Well, in terms of the price increases that we’re going to see if we have a serious climate policy, I hate to tell it to you folks, but 18 or 19 cents rounds to about zero. We’re going to see gas prices going well above $5 a gallon in the first few years of the policy, and ultimately higher than that. How are you going to have a policy that squares the circle between, on the one hand, the need to price those emissions in order to address the problem of climate change and, on the other hand, even politicians who see climate change as a problem saying “we can’t let the price of gas go up because it’s going to hurt the American family”?

The reality is, you’re going to see serious price increases here. Frankly, I think you would have a really hard time trying to convince the American people that it’s only going to cost them the equivalent of a postage stamp a day to do it. I mean, it just doesn’t pass the sniff test for reality. We’re not going to address global warming by having gas at $3.50 a gallon. It’s really not plausible to most people, I believe, that you can price carbon emissions to address the problem of global warming without significantly hitting them in the pocketbook, and that is a contradiction that the Republicans have found, correctly identified, and pointed to. And it’s one of the big impediments to achieving a climate policy in the United States.

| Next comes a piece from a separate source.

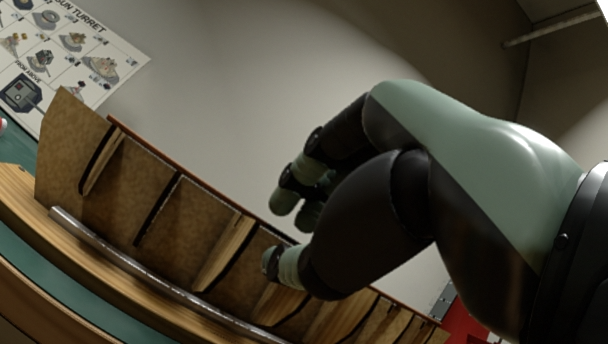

Triple Crisis welcomes your comments. Please share your thoughts below.

7 Responses to “Climate Policy as Wealth Creation, Part 3”

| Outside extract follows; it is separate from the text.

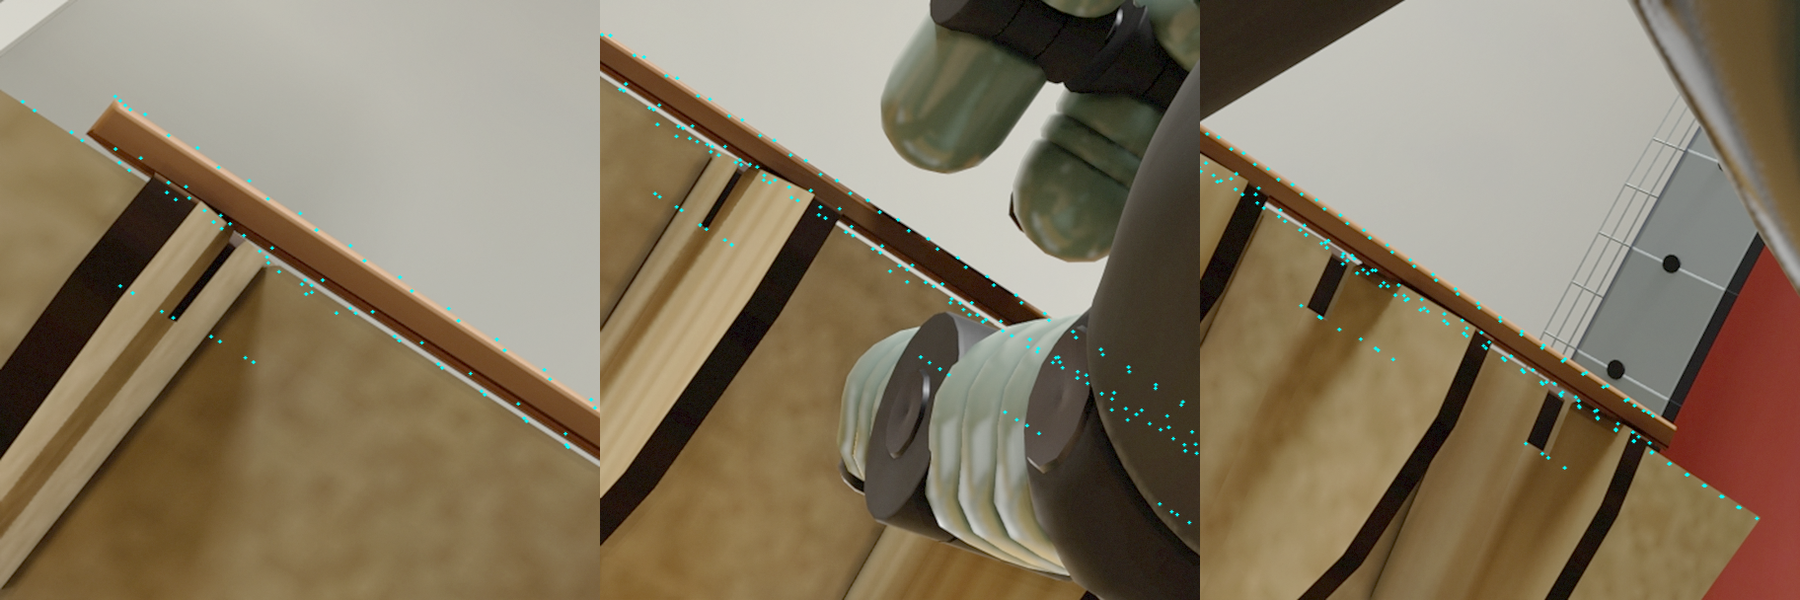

  1. [...] Climate Policy as Wealth Creation, Part 3 Triple Crisis. Makes the point that there is a lot of climate-change related low-hanging fruit, meaning numerous projects with a negative cost, in that they save more than the expenditures involved. [...]

  2. david battabong says:

    Here in Europe, I’ve paid well over 5$/day equivalent prices for gas for many years. It’s really easy to integrate into a life-style. Maybe the fact that I haven’t had to buy a postage stamp for years now is a big factor.

    In other words, America, get over yourselves.

  3. hb says:

    “There in Europe,” you don’t have to drive nearly as much as we do “here in America.” We have much greater distances to drive to work each day and have a vastly larger land mass. Maybe it is correct that carbon emissions should be reduced, maybe it isn’t – I’m not a climatologist, chemist, or geologist. That aside, don’t lecture us on the ease of integration because your experience and demonstrated lack of imagination doesn’t permit you to do so.

    In other words, European, butt out until you can think clearly.

  4. Irrational says:

    Both david battabong and hb have a point.
    If I, as a stupid European, oversimplify: everything is simply bigger in the US – including distances – and it is hard to see how you can build public transport networks profitably in sparsely populated regions.
    However, Europe has generally also chosen to invest in its infrastructure (although we may be going the wrong way now), enabling more people to use public transport for getting to work or to the other end of a country (we still need work on borders!).
    Both are policy choices, conscious or not, but they have repercussions on the rest of the system, i.e. if you want to use more public transport you need to have more people in cities where it is viable etc. This is something that requires long-term strategic planning to get there and has to be supported by the electorate at large.
    In the US I am not sure that petroleum products are the low-hanging fruit – I think building insulation is the low-hanging fruit: less heating in winter and less cooling in summer. It will cost more than slapping up the standard houses that the big construction companies like now, but it will pay back for the house buyer if it is integrated in the planning from the start (even though I would suspect that US homes are easier to retrofit than European ones).
    Caveat: I have not read the two first articles, so if these points have been made don’t get rude.